A importância da cobrança do ressarcimento dos planos de saúde pelos atendimentos de seus associados em hospitais conveniados ao Sistema Único de Saúde (SUS) no entendimento do diretor da ANS, José Leôncio Feitosa, deixou de ser financeira e passou a ser estratégica no planejamento da política de saúde pública. A importância dela como mecanismo de regulação e de planejamento da saúde pública no País é fundamental.

Agência Estado |

Nós podemos dizer ao ministério o que está ocorrendo com um conjunto grande de pessoas que utilizam o SUS e a saúde suplementar. Temos que saber o por quê, onde é e o que o setor público precisa fazer para corrigir isso. A importância maior é o conhecimento da informação, da epidemiologia, e não a questão financeira", diz Feitosa.

Ele exemplifica: "quando cruzamos dados do Acre ao Rio Grande do Sul, queremos saber por que no Acre 500 pessoas, que pagam pelo plano de saúde, não procuram o plano. Por que em Ribeirão Preto uma mulher que paga há 20 anos o plano resolve operar pelo SUS. Isto é muito mais importante sob o aspecto de saúde pública do que pegar R$ 4.000 do procedimento", afirma.

Mapeamento

No seu entendimento, as informações podem ajudar no planejamento da política a ser traçada pelo Ministério da Saúde. "Consigo dizer ao ministério o que está havendo no Brasil todo, quem procura serviço público e quem não procura, independentemente de ter plano de saúde." Os dados, segundo ele, são fundamentais na hora de repartir o dinheiro da saúde com os municípios.

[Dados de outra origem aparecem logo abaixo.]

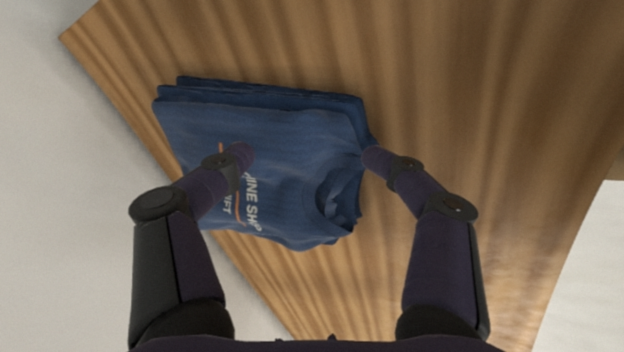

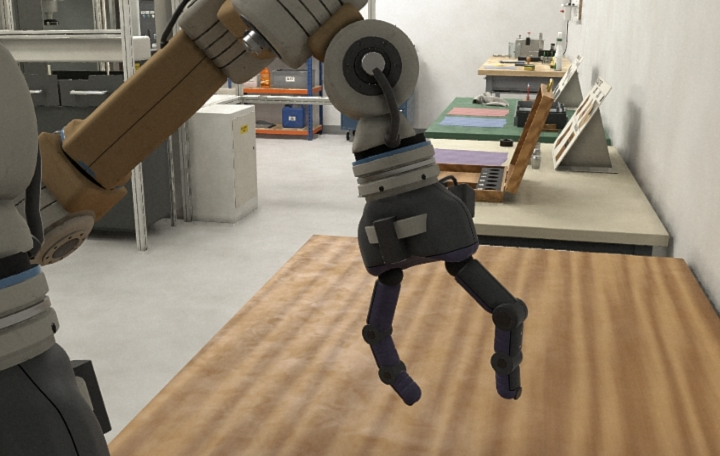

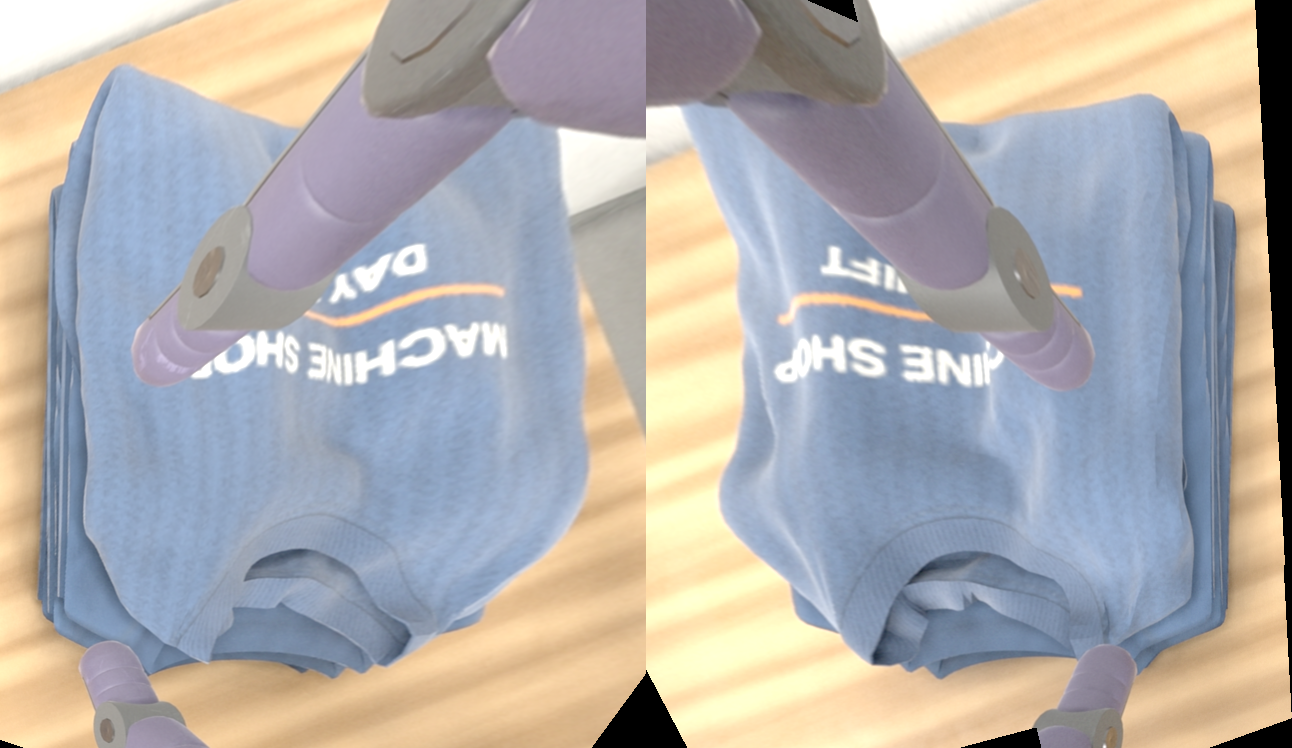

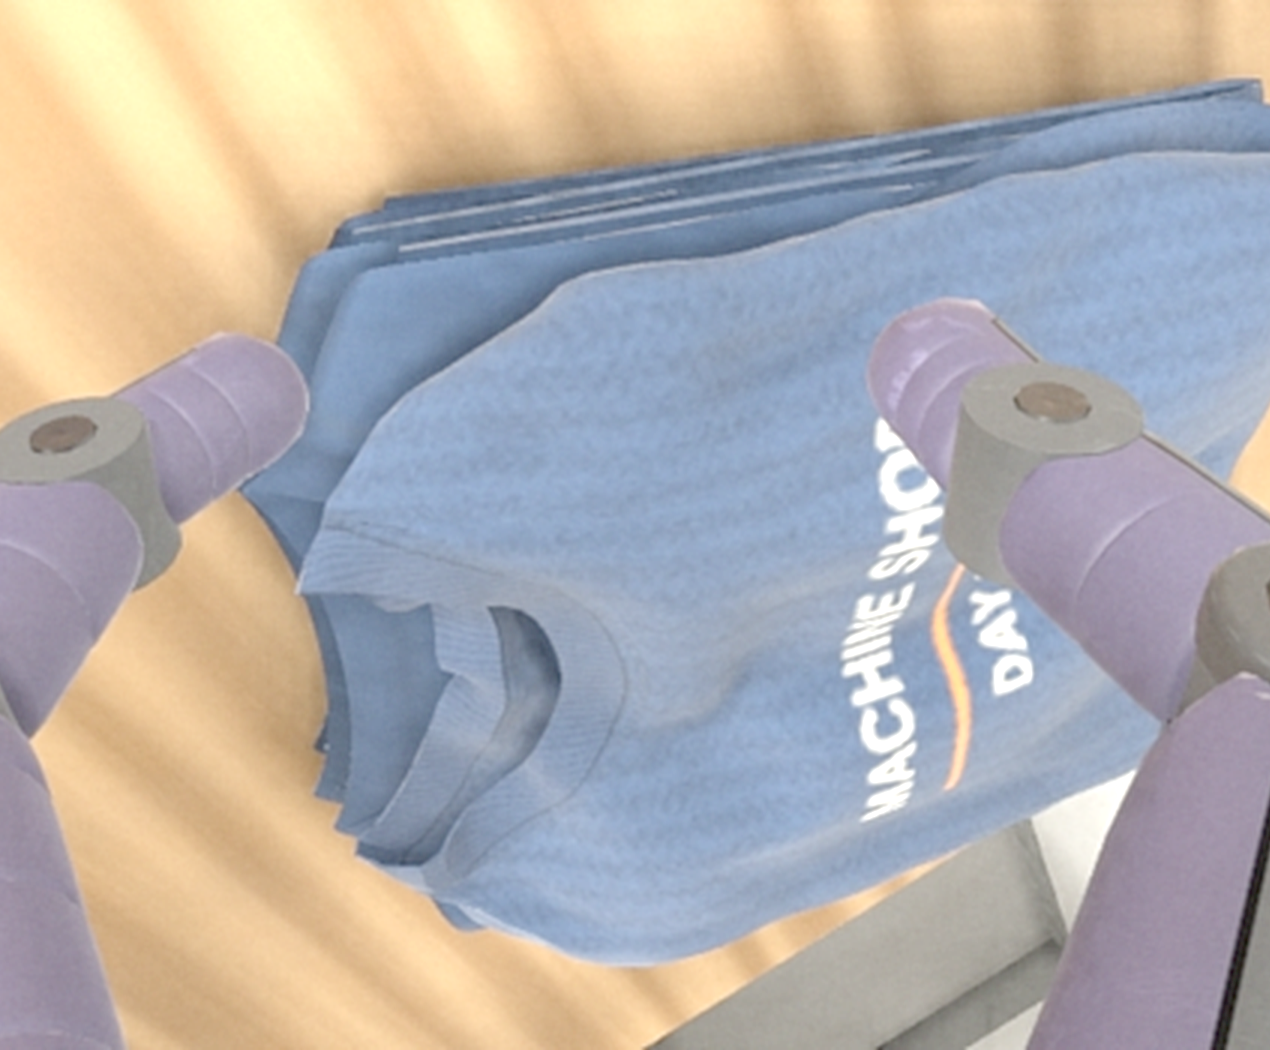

"O projeto do SUS dispensa recurso por cabeça, por densidade demográfica. Em um município como Ribeirão Preto (SP), onde 68% da população têm plano de saúde e paga, sobram 32% que o sistema público vai bancar. Como eu posso pagar per capita para Ribeirão Preto o mesmo per capita que eu vou pagar em Rio Branco, no Acre, onde 98% dependerão do serviço público para bancar? Nós estaremos construindo a iniqüidade, apostando na desigualdade no financiamento à saúde. É uma tese, que não tem nada a ver com ressarcimento, mas tem a ver com regulação e com mercado", argumenta.

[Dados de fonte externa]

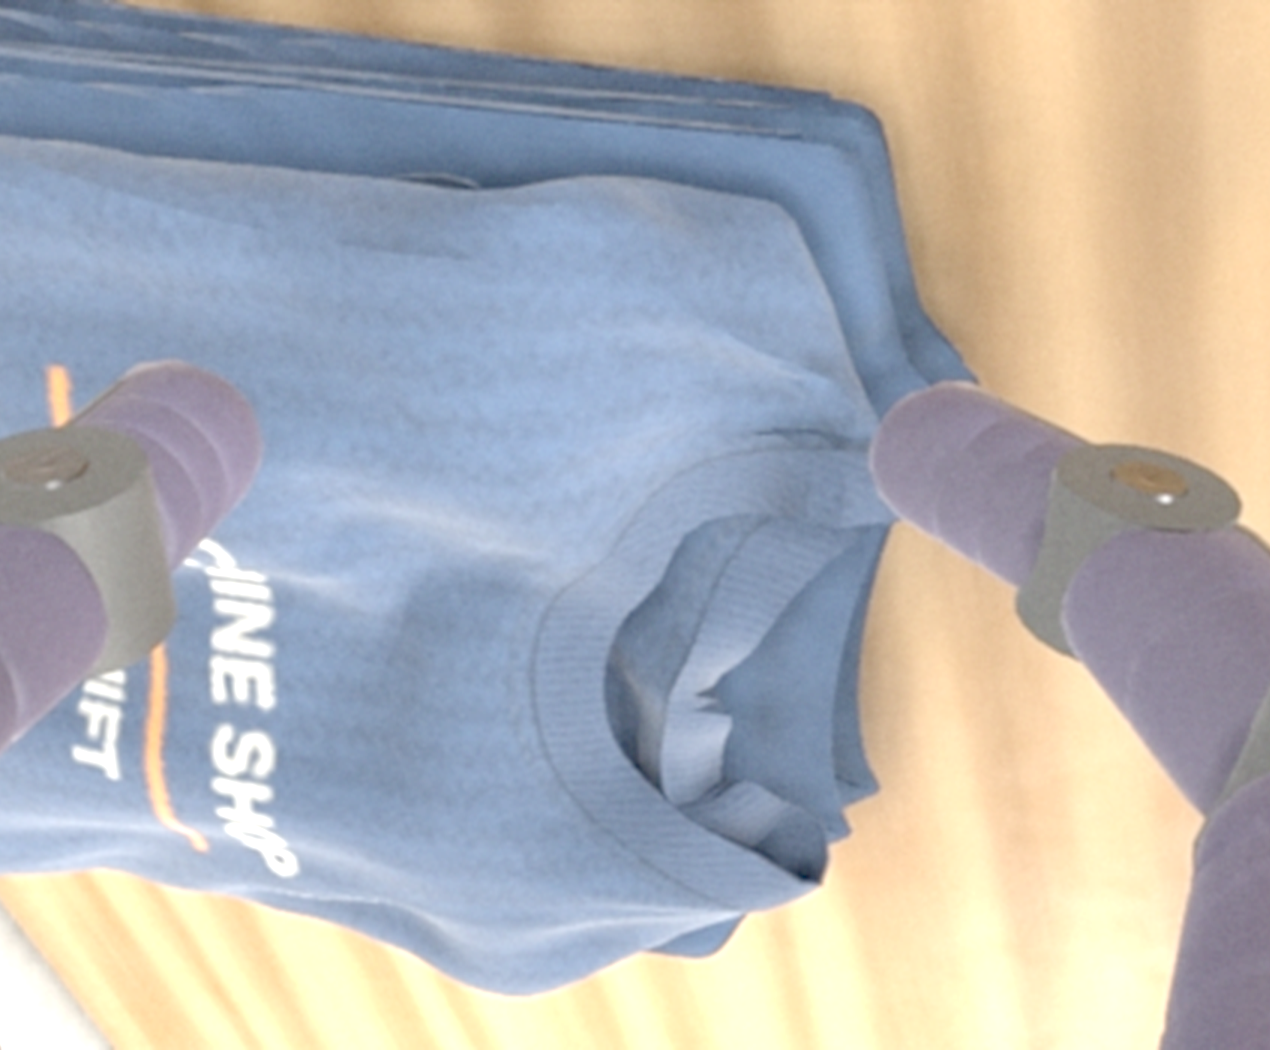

Para Feitosa, é possível haver uma democratização na hora de repartir os recursos. "O planejamento financeiro tem que atender a especificidades das regiões, se não estaremos construindo a iniqüidade. Se eu sou prefeito de uma cidade e tenho 68% de atendimento privado, não vou precisar gastar, mas vou receber. E o coitado do prefeito de outro município, onde só 5% têm plano de saúde, terá que atender 95% da população. Tem que ter uma matemática e um planejamento estratégico e ideológico para isto", completa.